Si la tentation est grande de surfer à titre personnel au travail, la modération reste de rigueur. En effet, un salarié qui passe trop temps sur les réseaux sociaux et effectue des achats en ligne depuis son lieu de travail, encourt un licenciement. Toutefois, si l’employé conteste la rupture de la relation contractuelle, il ne doit pas oublier qu’il ne peut s’adonner à des activités professionnelles annexes pendant le temps où il est payé pour accomplir sa mission.

L’employeur avait constaté qu’en plus de ses connexions répétées et journalières à Facebook, la salariée effectuait régulièrement des achats en ligne. C’est en consultant son historique de navigation que l’employeur a découvert qu'elle avait l'habitude de surfer à titre personnel sur internet depuis son lieu de travail, pratiquant ainsi un usage anormal de son outil professionnel.
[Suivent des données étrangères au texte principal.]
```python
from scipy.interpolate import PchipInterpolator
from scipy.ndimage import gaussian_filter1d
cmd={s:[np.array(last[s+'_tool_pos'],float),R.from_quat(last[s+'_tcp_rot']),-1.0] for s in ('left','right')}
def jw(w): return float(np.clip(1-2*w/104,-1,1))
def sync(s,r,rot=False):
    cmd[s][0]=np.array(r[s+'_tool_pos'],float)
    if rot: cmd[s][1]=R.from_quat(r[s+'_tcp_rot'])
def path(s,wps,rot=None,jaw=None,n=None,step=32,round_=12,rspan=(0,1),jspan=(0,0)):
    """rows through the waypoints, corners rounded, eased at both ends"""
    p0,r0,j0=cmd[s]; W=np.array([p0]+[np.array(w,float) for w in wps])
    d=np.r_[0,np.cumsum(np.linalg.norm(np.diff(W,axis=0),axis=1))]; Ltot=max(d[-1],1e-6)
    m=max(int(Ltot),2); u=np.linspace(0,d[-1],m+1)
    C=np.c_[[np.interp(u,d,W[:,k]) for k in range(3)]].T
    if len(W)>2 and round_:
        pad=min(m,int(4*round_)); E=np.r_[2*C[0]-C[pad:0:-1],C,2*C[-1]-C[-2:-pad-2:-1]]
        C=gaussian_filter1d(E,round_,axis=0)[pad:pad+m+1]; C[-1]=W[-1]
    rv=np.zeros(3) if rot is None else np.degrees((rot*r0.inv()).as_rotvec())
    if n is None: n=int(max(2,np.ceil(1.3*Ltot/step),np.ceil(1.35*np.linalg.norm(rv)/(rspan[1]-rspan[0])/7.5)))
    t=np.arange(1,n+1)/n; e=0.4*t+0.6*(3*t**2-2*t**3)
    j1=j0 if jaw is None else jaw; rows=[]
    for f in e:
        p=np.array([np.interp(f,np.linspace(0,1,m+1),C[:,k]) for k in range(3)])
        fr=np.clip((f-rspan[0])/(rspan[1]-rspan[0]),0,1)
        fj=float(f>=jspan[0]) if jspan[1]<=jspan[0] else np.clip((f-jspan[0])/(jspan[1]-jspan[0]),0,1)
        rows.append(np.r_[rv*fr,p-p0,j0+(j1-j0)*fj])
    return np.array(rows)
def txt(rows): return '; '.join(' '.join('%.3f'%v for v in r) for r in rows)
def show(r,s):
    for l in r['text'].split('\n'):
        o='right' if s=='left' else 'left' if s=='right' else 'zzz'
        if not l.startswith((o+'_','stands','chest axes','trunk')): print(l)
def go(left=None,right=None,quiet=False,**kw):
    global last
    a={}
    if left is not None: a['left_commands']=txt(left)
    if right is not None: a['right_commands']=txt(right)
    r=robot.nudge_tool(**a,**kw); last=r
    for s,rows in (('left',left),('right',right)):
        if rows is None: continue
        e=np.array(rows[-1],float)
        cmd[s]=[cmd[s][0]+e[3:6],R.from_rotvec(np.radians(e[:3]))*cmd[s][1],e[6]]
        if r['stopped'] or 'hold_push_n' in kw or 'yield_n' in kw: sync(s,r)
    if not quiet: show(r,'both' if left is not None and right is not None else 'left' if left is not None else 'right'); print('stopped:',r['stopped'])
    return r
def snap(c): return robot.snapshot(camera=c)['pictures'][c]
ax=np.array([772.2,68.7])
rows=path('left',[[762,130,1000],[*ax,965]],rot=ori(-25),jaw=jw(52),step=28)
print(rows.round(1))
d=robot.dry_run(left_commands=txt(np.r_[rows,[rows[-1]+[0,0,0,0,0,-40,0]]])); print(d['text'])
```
Et pourtant la salariée fait valoir qu’en surfant quelques minutes par jour sur internet, elle n’est pas moins productive qu’un salarié qui va fumer sa cigarette hors de l’entreprise, plusieurs fois par jour.

Contestant son licenciement en justice, l’employée n’a cependant pas obtenu gain de cause, puisque la Cour d’appel de Pau le 13 juin 2013 a jugé que "les connexions très fréquentes, durant les heures de travail, à des sites communautaires tels que Facebook" constituait une faute dans la mesure où cette perte de temps a préjudicié à son travail (retard dans l’accomplissement des missions qui lui étaient confiées, telle que la déclaration des contrats d’embauche du personnel de l’entreprise).

Ce qui a sans doute emporté la conviction des juges pour débouter la salariée de sa demande, était le manque de sérieux de l’employé, puisqu’elle s’adonnait durant sa journée de travail à la vente par correspondance de lingerie, activité professionnelle qu’elle menait en sus de son travail.

Et c’est sans doute sur ce point que la jurisprudence devient de plus en plus intransigeante. Le cumul d’emplois et de revenus, s’il est autorisé, ne doit pas s’effectuer au préjudicie de l’employeur principal. A défaut l’abus de confiance peut être retenu (1).

Lorsqu’une procédure de sanction disciplinaire est engagée, il est préférable de consulter le plus rapidement possible un professionnel du conseil, afin de maîtriser les arguments juridiques pouvant faciliter l’obtention d’une transaction de rupture amiable, laquelle est toujours préférable à un licenciement pour faute.